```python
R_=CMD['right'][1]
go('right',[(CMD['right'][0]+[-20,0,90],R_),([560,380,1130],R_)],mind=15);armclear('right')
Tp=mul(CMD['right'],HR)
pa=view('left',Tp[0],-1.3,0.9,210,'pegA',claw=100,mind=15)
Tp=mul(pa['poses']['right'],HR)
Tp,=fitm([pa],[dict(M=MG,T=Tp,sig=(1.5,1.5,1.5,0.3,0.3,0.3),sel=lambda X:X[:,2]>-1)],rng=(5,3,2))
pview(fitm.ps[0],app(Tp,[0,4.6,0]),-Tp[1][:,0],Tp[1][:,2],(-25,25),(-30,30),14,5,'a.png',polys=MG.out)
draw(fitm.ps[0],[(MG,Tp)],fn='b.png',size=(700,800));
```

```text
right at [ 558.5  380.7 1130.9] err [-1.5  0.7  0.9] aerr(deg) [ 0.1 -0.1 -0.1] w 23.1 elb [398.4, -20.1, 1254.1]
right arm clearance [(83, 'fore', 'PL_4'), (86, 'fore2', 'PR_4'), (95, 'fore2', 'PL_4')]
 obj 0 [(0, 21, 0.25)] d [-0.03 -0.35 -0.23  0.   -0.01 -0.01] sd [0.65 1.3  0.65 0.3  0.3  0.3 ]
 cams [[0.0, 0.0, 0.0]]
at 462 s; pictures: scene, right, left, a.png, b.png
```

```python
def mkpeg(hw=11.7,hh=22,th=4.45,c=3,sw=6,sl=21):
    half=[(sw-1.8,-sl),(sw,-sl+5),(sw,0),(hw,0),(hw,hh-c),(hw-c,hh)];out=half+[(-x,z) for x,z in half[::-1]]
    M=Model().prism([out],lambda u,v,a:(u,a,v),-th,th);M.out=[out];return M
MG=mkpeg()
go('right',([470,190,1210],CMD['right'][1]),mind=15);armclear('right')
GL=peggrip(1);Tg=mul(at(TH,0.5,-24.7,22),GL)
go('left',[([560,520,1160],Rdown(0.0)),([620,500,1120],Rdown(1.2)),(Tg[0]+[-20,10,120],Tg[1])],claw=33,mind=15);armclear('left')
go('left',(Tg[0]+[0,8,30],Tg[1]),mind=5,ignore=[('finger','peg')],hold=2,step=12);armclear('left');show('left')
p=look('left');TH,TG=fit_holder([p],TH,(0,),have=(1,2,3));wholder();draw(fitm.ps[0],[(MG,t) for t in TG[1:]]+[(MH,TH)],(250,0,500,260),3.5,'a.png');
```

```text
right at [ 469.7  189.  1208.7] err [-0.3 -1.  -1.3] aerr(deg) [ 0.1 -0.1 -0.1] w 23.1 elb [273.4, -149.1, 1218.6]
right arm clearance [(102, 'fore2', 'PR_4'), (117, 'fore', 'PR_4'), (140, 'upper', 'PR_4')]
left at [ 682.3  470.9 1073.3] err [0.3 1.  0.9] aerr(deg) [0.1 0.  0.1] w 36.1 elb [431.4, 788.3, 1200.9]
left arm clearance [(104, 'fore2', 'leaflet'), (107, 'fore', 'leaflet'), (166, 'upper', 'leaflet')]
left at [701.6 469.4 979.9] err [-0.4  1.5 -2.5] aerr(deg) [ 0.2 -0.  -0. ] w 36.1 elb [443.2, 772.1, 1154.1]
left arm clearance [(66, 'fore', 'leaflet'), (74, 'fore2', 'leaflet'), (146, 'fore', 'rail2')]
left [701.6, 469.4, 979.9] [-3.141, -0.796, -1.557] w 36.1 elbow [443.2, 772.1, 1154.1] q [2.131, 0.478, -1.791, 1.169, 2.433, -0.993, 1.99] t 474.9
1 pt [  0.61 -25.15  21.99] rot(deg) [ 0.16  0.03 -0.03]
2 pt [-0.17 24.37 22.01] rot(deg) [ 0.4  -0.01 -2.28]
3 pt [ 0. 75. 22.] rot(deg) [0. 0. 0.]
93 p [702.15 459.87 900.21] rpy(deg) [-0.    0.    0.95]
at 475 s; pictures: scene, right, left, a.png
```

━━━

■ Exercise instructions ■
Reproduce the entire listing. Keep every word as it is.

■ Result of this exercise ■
```python
R_=CMD['right'][1]
go('right',[(CMD['right'][0]+[-20,0,90],R_),([560,380,1130],R_)],mind=15);armclear('right')
Tp=mul(CMD['right'],HR)
pa=view('left',Tp[0],-1.3,0.9,210,'pegA',claw=100,mind=15)
Tp=mul(pa['poses']['right'],HR)
Tp,=fitm([pa],[dict(M=MG,T=Tp,sig=(1.5,1.5,1.5,0.3,0.3,0.3),sel=lambda X:X[:,2]>-1)],rng=(5,3,2))
pview(fitm.ps[0],app(Tp,[0,4.6,0]),-Tp[1][:,0],Tp[1][:,2],(-25,25),(-30,30),14,5,'a.png',polys=MG.out)
draw(fitm.ps[0],[(MG,Tp)],fn='b.png',size=(700,800));
```

```text
right at [ 558.5  380.7 1130.9] err [-1.5  0.7  0.9] aerr(deg) [ 0.1 -0.1 -0.1] w 23.1 elb [398.4, -20.1, 1254.1]
right arm clearance [(83, 'fore', 'PL_4'), (86, 'fore2', 'PR_4'), (95, 'fore2', 'PL_4')]
 obj 0 [(0, 21, 0.25)] d [-0.03 -0.35 -0.23  0.   -0.01 -0.01] sd [0.65 1.3  0.65 0.3  0.3  0.3 ]
 cams [[0.0, 0.0, 0.0]]
at 462 s; pictures: scene, right, left, a.png, b.png
```

```python
def mkpeg(hw=11.7,hh=22,th=4.45,c=3,sw=6,sl=21):
    half=[(sw-1.8,-sl),(sw,-sl+5),(sw,0),(hw,0),(hw,hh-c),(hw-c,hh)];out=half+[(-x,z) for x,z in half[::-1]]
    M=Model().prism([out],lambda u,v,a:(u,a,v),-th,th);M.out=[out];return M
MG=mkpeg()
go('right',([470,190,1210],CMD['right'][1]),mind=15);armclear('right')
GL=peggrip(1);Tg=mul(at(TH,0.5,-24.7,22),GL)
go('left',[([560,520,1160],Rdown(0.0)),([620,500,1120],Rdown(1.2)),(Tg[0]+[-20,10,120],Tg[1])],claw=33,mind=15);armclear('left')
go('left',(Tg[0]+[0,8,30],Tg[1]),mind=5,ignore=[('finger','peg')],hold=2,step=12);armclear('left');show('left')
p=look('left');TH,TG=fit_holder([p],TH,(0,),have=(1,2,3));wholder();draw(fitm.ps[0],[(MG,t) for t in TG[1:]]+[(MH,TH)],(250,0,500,260),3.5,'a.png');
```

```text
right at [ 469.7  189.  1208.7] err [-0.3 -1.  -1.3] aerr(deg) [ 0.1 -0.1 -0.1] w 23.1 elb [273.4, -149.1, 1218.6]
right arm clearance [(102, 'fore2', 'PR_4'), (117, 'fore', 'PR_4'), (140, 'upper', 'PR_4')]
left at [ 682.3  470.9 1073.3] err [0.3 1.  0.9] aerr(deg) [0.1 0.  0.1] w 36.1 elb [431.4, 788.3, 1200.9]
left arm clearance [(104, 'fore2', 'leaflet'), (107, 'fore', 'leaflet'), (166, 'upper', 'leaflet')]
left at [701.6 469.4 979.9] err [-0.4  1.5 -2.5] aerr(deg) [ 0.2 -0.  -0. ] w 36.1 elb [443.2, 772.1, 1154.1]
left arm clearance [(66, 'fore', 'leaflet'), (74, 'fore2', 'leaflet'), (146, 'fore', 'rail2')]
left [701.6, 469.4, 979.9] [-3.141, -0.796, -1.557] w 36.1 elbow [443.2, 772.1, 1154.1] q [2.131, 0.478, -1.791, 1.169, 2.433, -0.993, 1.99] t 474.9
1 pt [  0.61 -25.15  21.99] rot(deg) [ 0.16  0.03 -0.03]
2 pt [-0.17 24.37 22.01] rot(deg) [ 0.4  -0.01 -2.28]
3 pt [ 0. 75. 22.] rot(deg) [0. 0. 0.]
93 p [702.15 459.87 900.21] rpy(deg) [-0.    0.    0.95]
at 475 s; pictures: scene, right, left, a.png
```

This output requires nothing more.